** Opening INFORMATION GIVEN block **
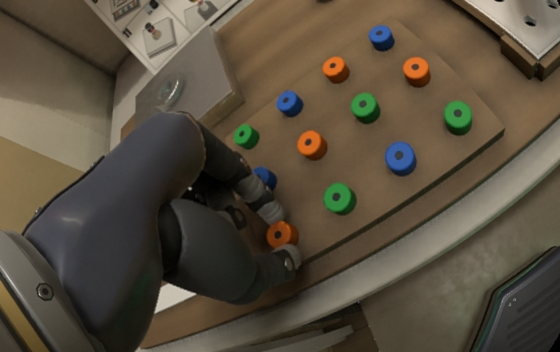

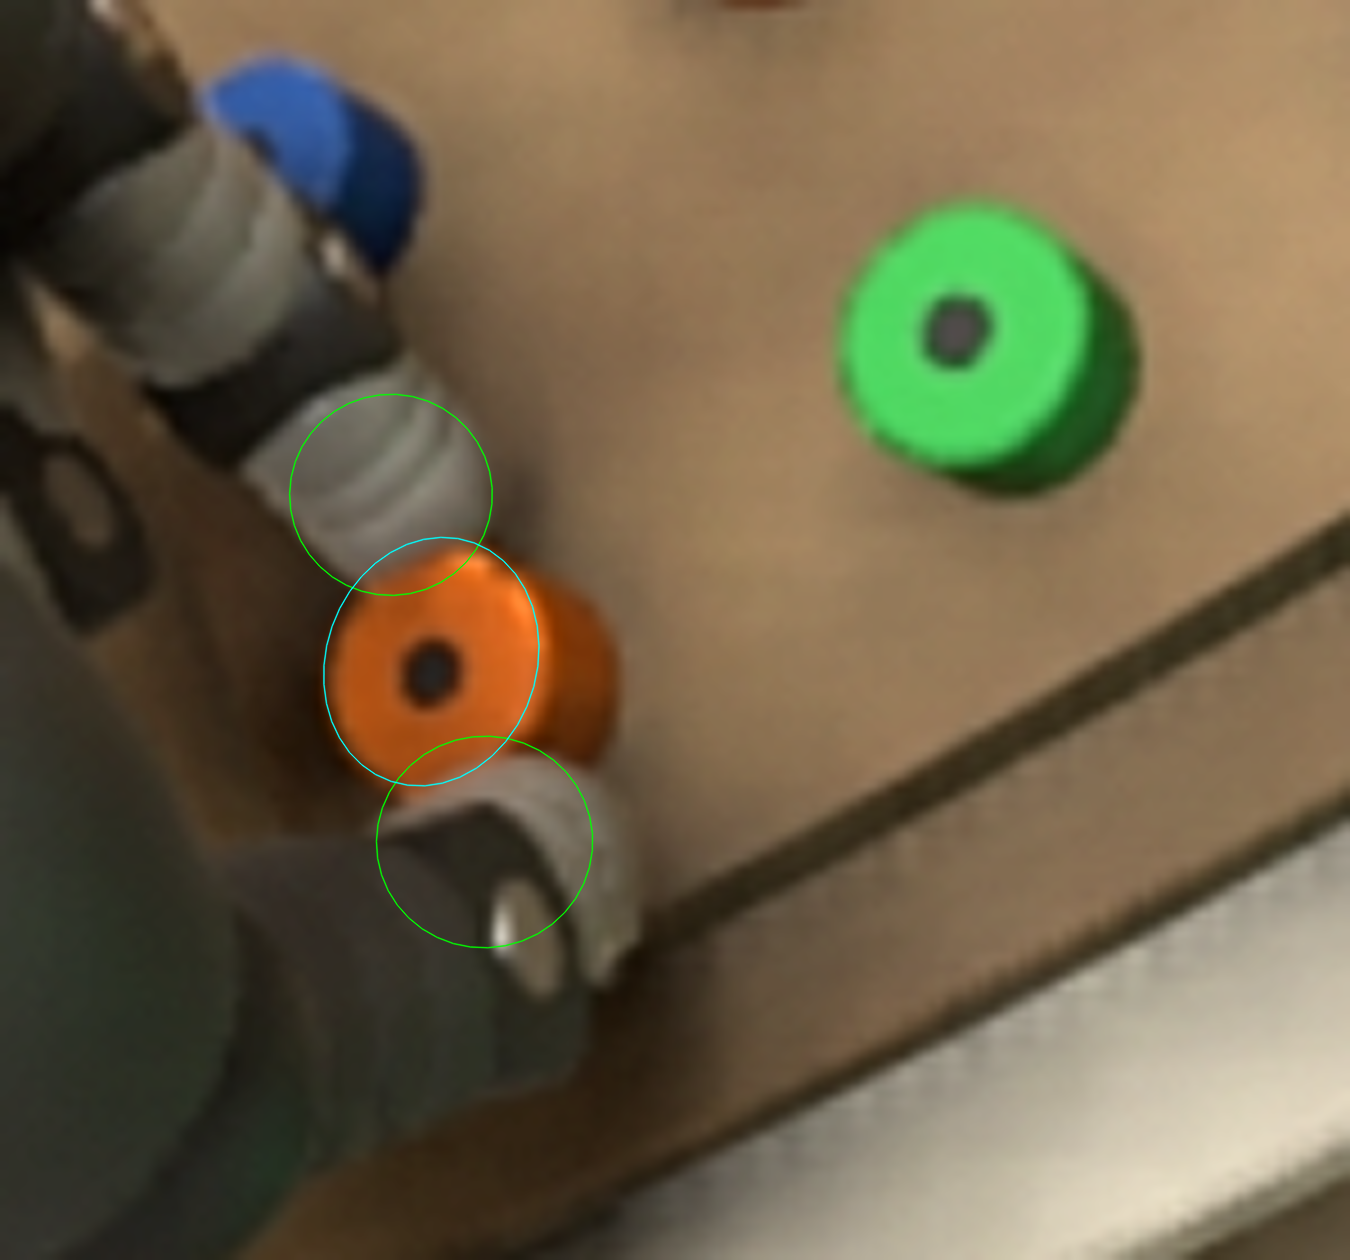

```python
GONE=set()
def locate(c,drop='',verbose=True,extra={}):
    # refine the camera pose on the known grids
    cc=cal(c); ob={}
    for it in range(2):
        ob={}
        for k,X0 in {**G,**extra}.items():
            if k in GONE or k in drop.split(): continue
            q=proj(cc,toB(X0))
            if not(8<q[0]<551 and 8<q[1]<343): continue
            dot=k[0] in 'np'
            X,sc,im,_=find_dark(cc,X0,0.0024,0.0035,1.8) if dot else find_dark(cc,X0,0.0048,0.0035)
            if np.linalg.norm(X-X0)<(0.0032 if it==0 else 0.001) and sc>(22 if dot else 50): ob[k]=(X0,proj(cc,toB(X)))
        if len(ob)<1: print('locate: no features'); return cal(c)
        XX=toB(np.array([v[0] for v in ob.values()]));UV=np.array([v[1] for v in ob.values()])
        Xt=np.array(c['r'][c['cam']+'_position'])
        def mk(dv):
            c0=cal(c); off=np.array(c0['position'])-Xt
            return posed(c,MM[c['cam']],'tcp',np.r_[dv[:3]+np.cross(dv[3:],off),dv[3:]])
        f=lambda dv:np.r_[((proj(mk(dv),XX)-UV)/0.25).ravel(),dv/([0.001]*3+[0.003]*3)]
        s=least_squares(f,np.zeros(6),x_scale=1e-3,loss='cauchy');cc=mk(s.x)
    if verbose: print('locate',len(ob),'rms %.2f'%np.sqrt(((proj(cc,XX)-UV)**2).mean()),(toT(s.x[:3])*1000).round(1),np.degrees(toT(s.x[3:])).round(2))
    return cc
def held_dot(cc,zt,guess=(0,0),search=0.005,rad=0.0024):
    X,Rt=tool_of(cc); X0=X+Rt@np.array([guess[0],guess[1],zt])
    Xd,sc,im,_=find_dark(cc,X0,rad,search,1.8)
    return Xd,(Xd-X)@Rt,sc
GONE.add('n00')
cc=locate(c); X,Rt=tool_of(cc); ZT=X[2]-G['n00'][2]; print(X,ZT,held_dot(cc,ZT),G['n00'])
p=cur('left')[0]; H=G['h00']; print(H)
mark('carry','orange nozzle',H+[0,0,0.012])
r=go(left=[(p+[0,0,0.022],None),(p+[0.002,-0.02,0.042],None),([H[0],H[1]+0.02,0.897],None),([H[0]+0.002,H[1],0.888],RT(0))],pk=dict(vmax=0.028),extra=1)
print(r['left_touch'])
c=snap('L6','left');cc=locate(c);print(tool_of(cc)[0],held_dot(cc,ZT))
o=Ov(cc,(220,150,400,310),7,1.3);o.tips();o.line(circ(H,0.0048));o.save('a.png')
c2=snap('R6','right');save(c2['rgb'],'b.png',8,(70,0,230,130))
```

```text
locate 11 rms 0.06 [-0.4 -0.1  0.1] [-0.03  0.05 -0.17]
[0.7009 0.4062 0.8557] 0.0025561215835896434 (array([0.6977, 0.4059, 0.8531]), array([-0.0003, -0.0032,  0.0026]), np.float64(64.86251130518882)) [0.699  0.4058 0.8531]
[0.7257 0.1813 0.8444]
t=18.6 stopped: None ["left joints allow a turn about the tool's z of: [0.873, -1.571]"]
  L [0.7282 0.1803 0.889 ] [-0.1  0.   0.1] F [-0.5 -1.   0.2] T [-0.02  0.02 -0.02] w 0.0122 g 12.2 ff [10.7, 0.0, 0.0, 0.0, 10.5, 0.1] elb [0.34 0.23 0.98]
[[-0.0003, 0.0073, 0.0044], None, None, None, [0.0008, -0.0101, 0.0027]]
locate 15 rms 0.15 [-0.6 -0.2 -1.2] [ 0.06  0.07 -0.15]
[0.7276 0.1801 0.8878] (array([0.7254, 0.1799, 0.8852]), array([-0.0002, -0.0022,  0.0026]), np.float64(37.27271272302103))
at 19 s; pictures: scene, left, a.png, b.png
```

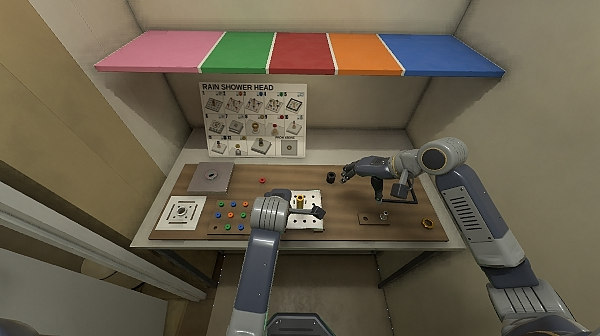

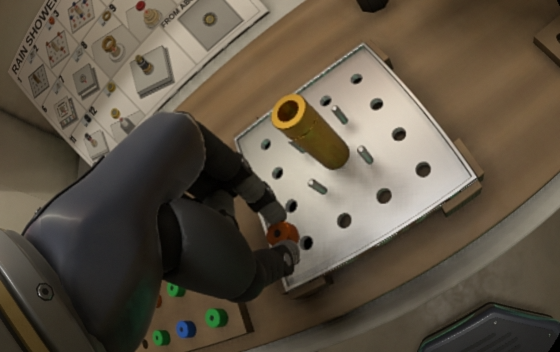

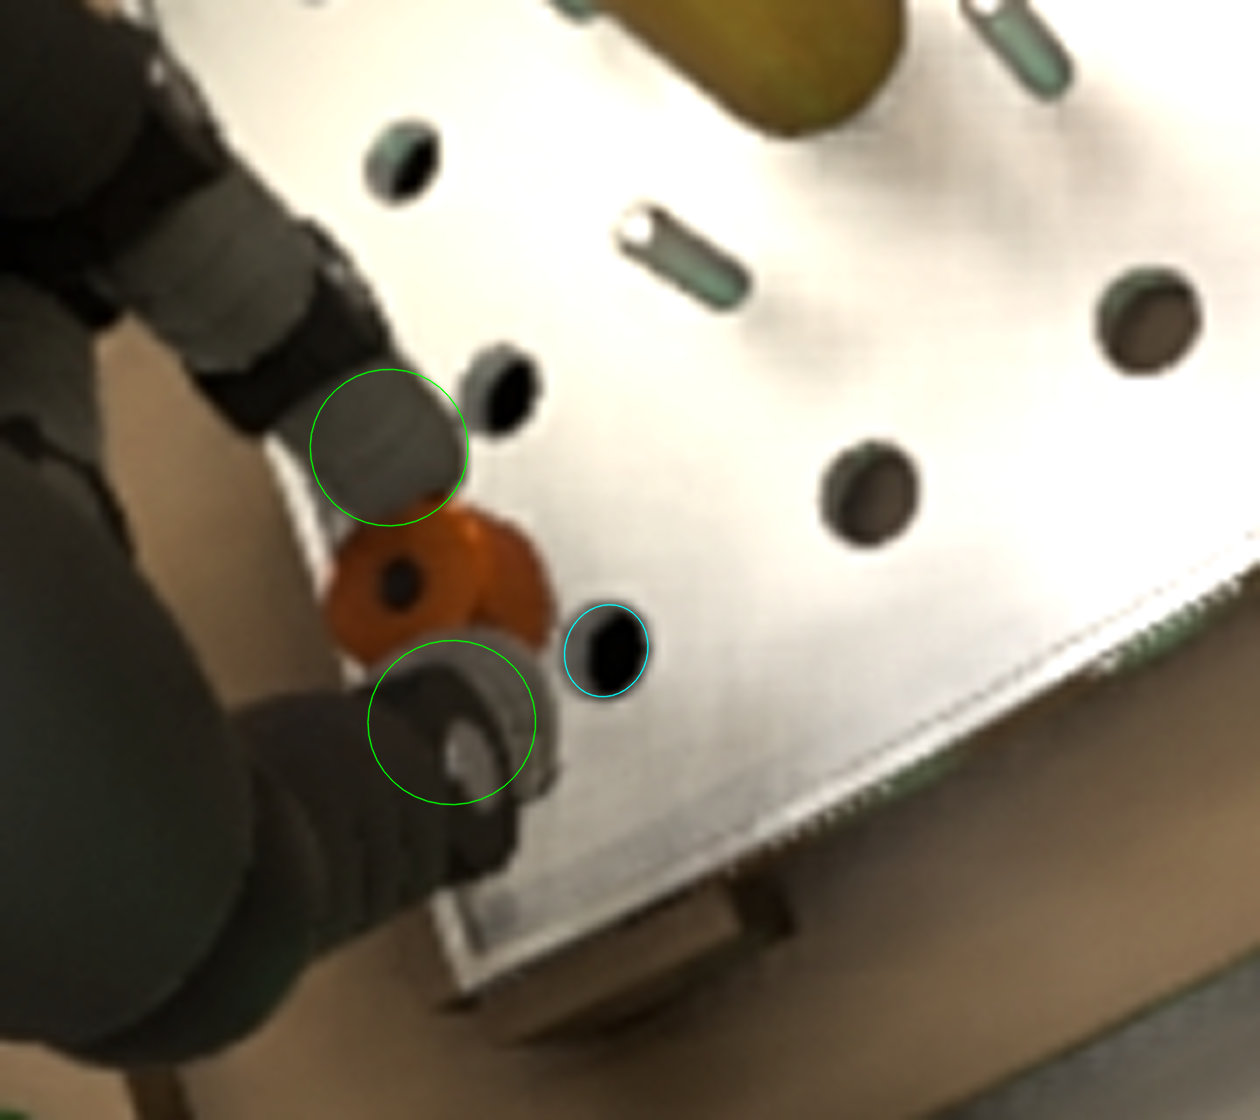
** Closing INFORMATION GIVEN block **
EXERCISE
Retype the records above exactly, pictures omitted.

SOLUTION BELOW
```python
GONE=set()
def locate(c,drop='',verbose=True,extra={}):
    # refine the camera pose on the known grids
    cc=cal(c); ob={}
    for it in range(2):
        ob={}
        for k,X0 in {**G,**extra}.items():
            if k in GONE or k in drop.split(): continue
            q=proj(cc,toB(X0))
            if not(8<q[0]<551 and 8<q[1]<343): continue
            dot=k[0] in 'np'
            X,sc,im,_=find_dark(cc,X0,0.0024,0.0035,1.8) if dot else find_dark(cc,X0,0.0048,0.0035)
            if np.linalg.norm(X-X0)<(0.0032 if it==0 else 0.001) and sc>(22 if dot else 50): ob[k]=(X0,proj(cc,toB(X)))
        if len(ob)<1: print('locate: no features'); return cal(c)
        XX=toB(np.array([v[0] for v in ob.values()]));UV=np.array([v[1] for v in ob.values()])
        Xt=np.array(c['r'][c['cam']+'_position'])
        def mk(dv):
            c0=cal(c); off=np.array(c0['position'])-Xt
            return posed(c,MM[c['cam']],'tcp',np.r_[dv[:3]+np.cross(dv[3:],off),dv[3:]])
        f=lambda dv:np.r_[((proj(mk(dv),XX)-UV)/0.25).ravel(),dv/([0.001]*3+[0.003]*3)]
        s=least_squares(f,np.zeros(6),x_scale=1e-3,loss='cauchy');cc=mk(s.x)
    if verbose: print('locate',len(ob),'rms %.2f'%np.sqrt(((proj(cc,XX)-UV)**2).mean()),(toT(s.x[:3])*1000).round(1),np.degrees(toT(s.x[3:])).round(2))
    return cc
def held_dot(cc,zt,guess=(0,0),search=0.005,rad=0.0024):
    X,Rt=tool_of(cc); X0=X+Rt@np.array([guess[0],guess[1],zt])
    Xd,sc,im,_=find_dark(cc,X0,rad,search,1.8)
    return Xd,(Xd-X)@Rt,sc
GONE.add('n00')
cc=locate(c); X,Rt=tool_of(cc); ZT=X[2]-G['n00'][2]; print(X,ZT,held_dot(cc,ZT),G['n00'])
p=cur('left')[0]; H=G['h00']; print(H)
mark('carry','orange nozzle',H+[0,0,0.012])
r=go(left=[(p+[0,0,0.022],None),(p+[0.002,-0.02,0.042],None),([H[0],H[1]+0.02,0.897],None),([H[0]+0.002,H[1],0.888],RT(0))],pk=dict(vmax=0.028),extra=1)
print(r['left_touch'])
c=snap('L6','left');cc=locate(c);print(tool_of(cc)[0],held_dot(cc,ZT))
o=Ov(cc,(220,150,400,310),7,1.3);o.tips();o.line(circ(H,0.0048));o.save('a.png')
c2=snap('R6','right');save(c2['rgb'],'b.png',8,(70,0,230,130))
```

```text
locate 11 rms 0.06 [-0.4 -0.1  0.1] [-0.03  0.05 -0.17]
[0.7009 0.4062 0.8557] 0.0025561215835896434 (array([0.6977, 0.4059, 0.8531]), array([-0.0003, -0.0032,  0.0026]), np.float64(64.86251130518882)) [0.699  0.4058 0.8531]
[0.7257 0.1813 0.8444]
t=18.6 stopped: None ["left joints allow a turn about the tool's z of: [0.873, -1.571]"]
  L [0.7282 0.1803 0.889 ] [-0.1  0.   0.1] F [-0.5 -1.   0.2] T [-0.02  0.02 -0.02] w 0.0122 g 12.2 ff [10.7, 0.0, 0.0, 0.0, 10.5, 0.1] elb [0.34 0.23 0.98]
[[-0.0003, 0.0073, 0.0044], None, None, None, [0.0008, -0.0101, 0.0027]]
locate 15 rms 0.15 [-0.6 -0.2 -1.2] [ 0.06  0.07 -0.15]
[0.7276 0.1801 0.8878] (array([0.7254, 0.1799, 0.8852]), array([-0.0002, -0.0022,  0.0026]), np.float64(37.27271272302103))
at 19 s; pictures: scene, left, a.png, b.png
```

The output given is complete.